U.S. energy firms last week added oil and natural gas rigs for an eighth week in a row as high prices and prodding by the federal government prompted drillers to return to the wellpad.
The oil and gas rig count, an early indicator of future output, rose nine to 714 in the week to May 13, its highest since March 2020, energy services firm Baker Hughes Co said in its closely followed report.
Baker Hughes said that puts the total rig count up 261, or 58%, over this time last year.
U.S. oil rigs rose six to 563 this week, their highest level since March 2020, while gas rigs gained three to 149, their highest since September 2019.
Even though the combined rig count has climbed for a record 21 months in a row through April, weekly increases have mostly been in single digits and oil production is still far below pre-pandemic record levels as many companies focus more on returning money to investors and paying down debt rather than boosting output.
Since Moscow invaded Ukraine on Feb. 24, the U.S. government has urged drillers to produce more oil and gas to reduce domestic prices and help allies break their dependence on Russia energy.
U.S. crude production has been slow to return to 2019’s record rates of 12.3 million bbl/d before the pandemic.

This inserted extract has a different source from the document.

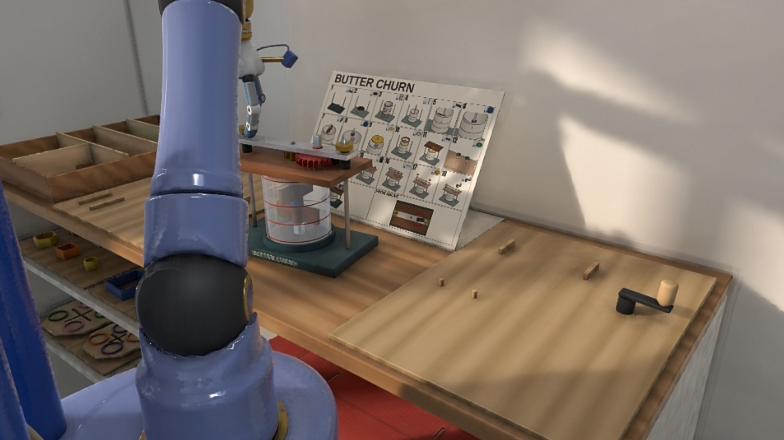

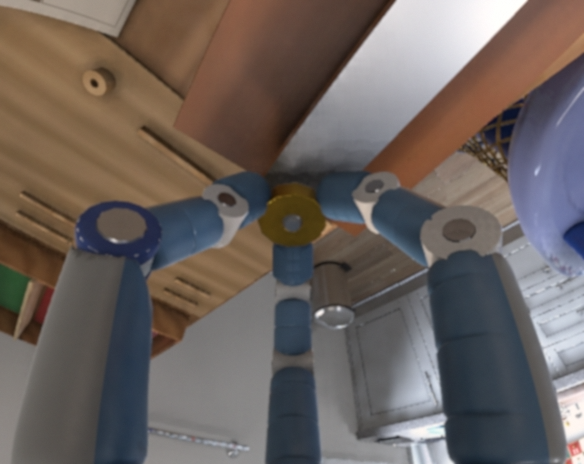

The government forecasts it will rise from 11.2 million bbl/d in 2021 to 11.9 million bbl/d in 2022 and 12.9 million bbl/d in 2023.
But with oil prices up about 47% so far this year after soaring 55% in 2021, a growing number of energy firms said they plan to boost spending for a second year in a row in 2022.
U.S. financial services firm Cowen & Co. said the independent E&P companies it tracks plan to boost spending by about 30% in 2022 versus 2021 after increasing spending about 4% in 2021 versus 2020.
That follows a drop in capex of roughly 48% in 2020 and 12% in 2019.